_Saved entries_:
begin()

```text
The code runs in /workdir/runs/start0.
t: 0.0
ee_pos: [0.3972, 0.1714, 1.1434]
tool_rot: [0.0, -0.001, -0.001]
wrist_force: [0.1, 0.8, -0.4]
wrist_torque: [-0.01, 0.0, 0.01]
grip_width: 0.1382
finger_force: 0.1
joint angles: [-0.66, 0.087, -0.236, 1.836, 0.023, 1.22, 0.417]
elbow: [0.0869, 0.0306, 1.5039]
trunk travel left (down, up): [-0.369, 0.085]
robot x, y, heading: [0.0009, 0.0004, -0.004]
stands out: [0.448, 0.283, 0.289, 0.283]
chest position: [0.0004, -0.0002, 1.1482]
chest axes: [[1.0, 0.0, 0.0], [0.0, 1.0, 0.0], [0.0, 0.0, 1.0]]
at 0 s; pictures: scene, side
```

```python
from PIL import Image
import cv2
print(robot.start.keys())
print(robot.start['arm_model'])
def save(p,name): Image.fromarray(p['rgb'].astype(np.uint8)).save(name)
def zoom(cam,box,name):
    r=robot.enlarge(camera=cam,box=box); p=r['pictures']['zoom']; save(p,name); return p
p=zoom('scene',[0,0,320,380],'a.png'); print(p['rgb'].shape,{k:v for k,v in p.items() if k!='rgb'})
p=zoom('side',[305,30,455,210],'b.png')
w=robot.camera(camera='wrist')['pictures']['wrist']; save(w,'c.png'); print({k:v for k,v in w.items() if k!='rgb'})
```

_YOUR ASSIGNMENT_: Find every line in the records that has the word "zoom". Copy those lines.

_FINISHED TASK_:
def zoom(cam,box,name):
    r=robot.enlarge(camera=cam,box=box); p=r['pictures']['zoom']; save(p,name); return p
p=zoom('scene',[0,0,320,380],'a.png'); print(p['rgb'].shape,{k:v for k,v in p.items() if k!='rgb'})
p=zoom('side',[305,30,455,210],'b.png')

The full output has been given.